What We Talk About When We Talk About Knitting

My Grandma Dee was a knitter. Late in life, her specialty was washcloths. I doubt there is one person in my extended family without a stack of her knitted washcloths tucked away in a kitchen towel drawer. The colors might vary, but she always used Sugar ‘n Cream cotton yarn. Her favorite pattern had a pretty eyelet edge around the outside. Knit two, yarn over, knit across. Knit two, yarn over, knit across. A soothing rhythm in her effortless hands, she knew the movements by heart, her needles and right hand weaving air and yarn without even looking.

One Christmas, when I was thirteen, she tried to teach a few of us grandkids how to knit those washcloths. I stuck with mine for a few weeks and managed to finish it, though its oddly round shape and gaping holes looked nothing like Grandma’s perfectly uniform, knitted squares. I didn’t touch a pair of knitting needles again for almost twenty years.

We tend to avoid things we can’t do well. A perfectionist through and through, my memory bank is littered with failed attempts at artistic endeavor. Even here, in this safe little aerie, the writing’s gone silent. For weeks now, I have fled from the page, abandoned the keyboard. My pen is as dry as my mind.

Each time I tell myself to sit down and write, I hear a tiny voice inside me whisper that age-old question of doubt, “Why?”

Why write? What’s the point? There’s no purpose for these words. Useless, self-centered, navel-gazing words. What are you doing? Wasting your time. Chasing stories that don’t matter. No one cares what you have to say. Who do you think you are? You’re not a writer. Stop pretending. Can’t you do something worthwhile with your life?
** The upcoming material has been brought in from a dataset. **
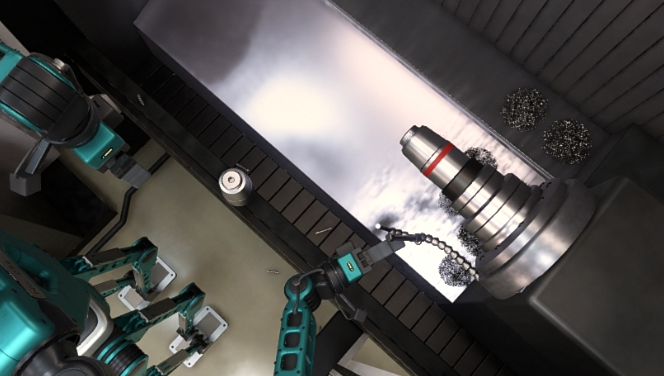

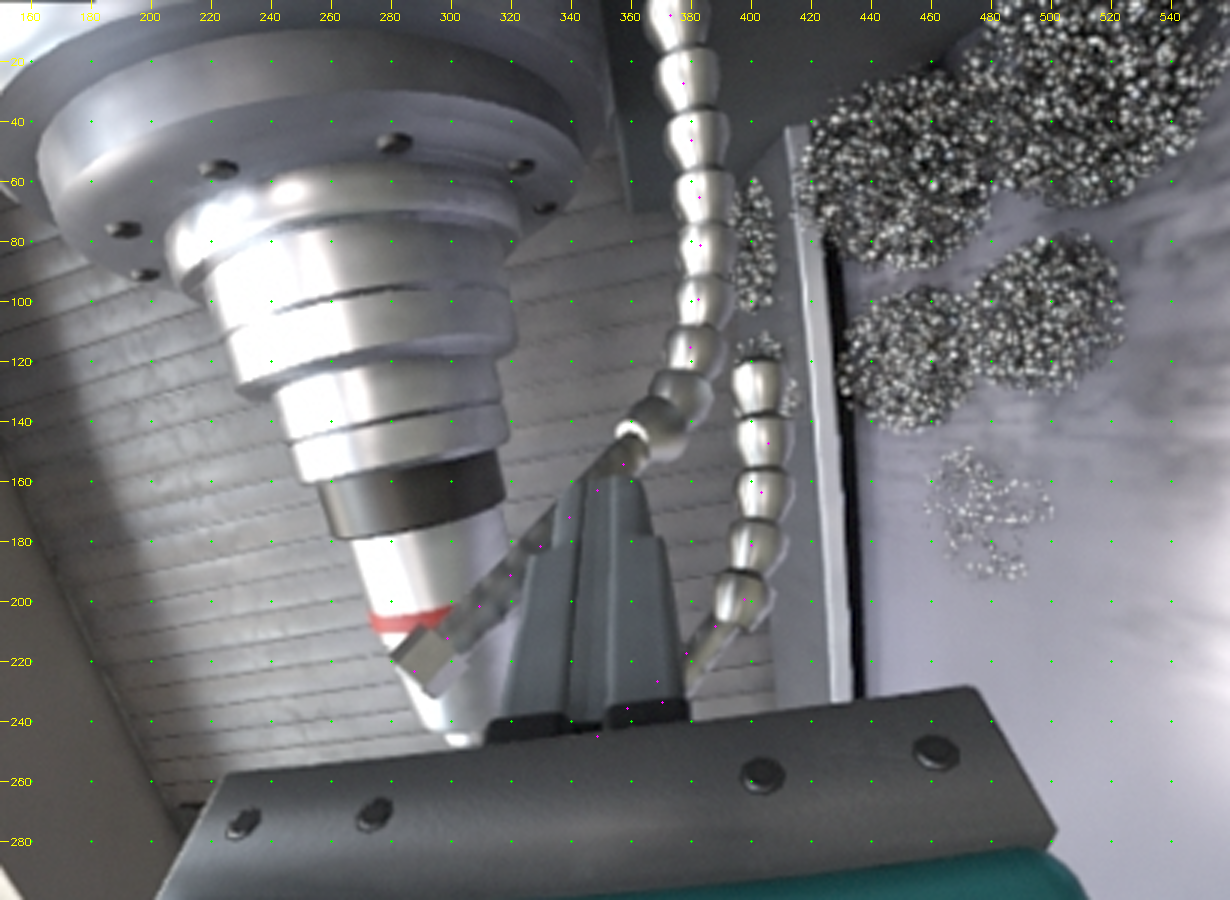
I feel each question pulling loose a string in my heart, unraveling this lifeline that tethers me to the page.

Why write? All my life, I thought if I just tried long enough or found the right spark of inspiration, I could build something beautiful. A tower of words. A city of stories. I thought story mattered, and I thought I cared enough to keep trying. But these whispers of doubt won’t leave me alone.
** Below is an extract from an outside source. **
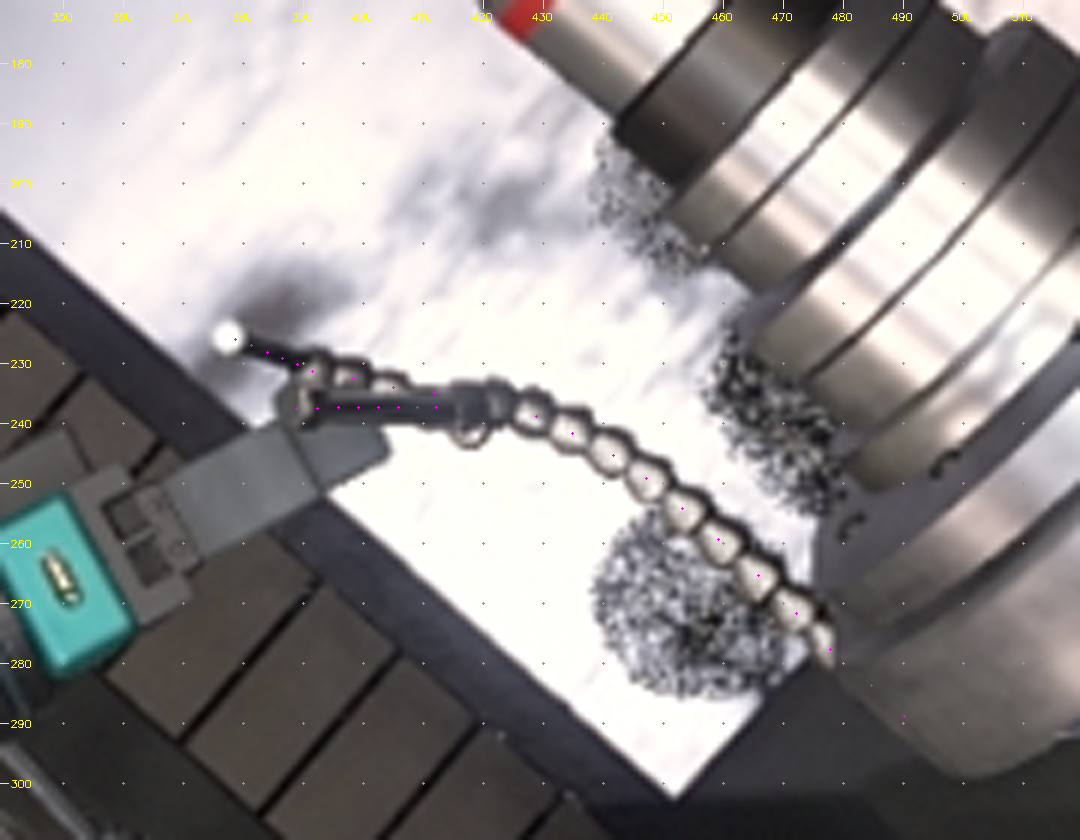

What do you do with a dream when it’s dying? What do you say when your inner cynic tells you story doesn’t matter?

*  *  *

Every night after dinner, my grandparents walked down their creaky basement stairs to a cozy, wood-paneled family room with 70’s shag carpeting and brown plaid furniture. Grandma sat in a chair next to Grandpa’s recliner, and they watched TV. Iowa Hawkeye basketball…Johnny Carson…the good stuff. She knitted, and he snacked on peanuts from a little wooden bowl perched next to his weekly copy of TV Guide. He loved to tease her for knitting with her eyes closed. Her hands were never idle — even when she dozed off in front of the TV, she kept knitting, only to wake up and unravel the row she did wrong in her sleep and start again. Knit two, yarn over, knit across. Knit two, yarn over, knit across. Unravel. Knit. Repeat.

Not everything that unravels is ruined.

Maybe I’ll never be a famous author, and that’s OK. I can still find stories to tell. It doesn’t have to be perfect to be beautiful. It doesn’t need an audience to be meaningful. If I can bear witness to this one life and find moments of beauty worth remembering, for myself and for the people I love, I will not have written in vain.

Knit two, yarn over, knit across. Unravel. Knit. Repeat.

“My story is myself: and I am my story. This is all you will know of me; it is all I will know of you. This is all that will survive of us: the stories of who we are, the ways that people speak our names and remember something we did, an event we lived through, a clever story we were known for, or hopefully, some wisdom. They are mostly gone now — grandparents, aunts and uncles — and you and I will soon be gone, too. What is left of their lives, and what will be left of ours, is story.” — Christina Baldwin, Storycatcher

2 Thoughts.

  1. I am so glad I found you through Edie’s dishcloth tutorial. You are a wonderful storyteller. I have read through some of your posts here (and soaked up your reading lists) and I love your writing. And I needed to hear this today: “It doesn’t need an audience to be meaningful.”

    • Thanks for your kind words, Carin. Yes, I often need to remind myself that creating something is still worthwhile even when no one else notices. I wish it were easier to remember that, but alas, it’s hard to stop looking for approval from others. I think it’s going to take a lifetime for me to learn that lesson, but every little bit helps! Practice makes perfect, as they say, so I’ll just keep practicing and making the art I love. Good luck to you too!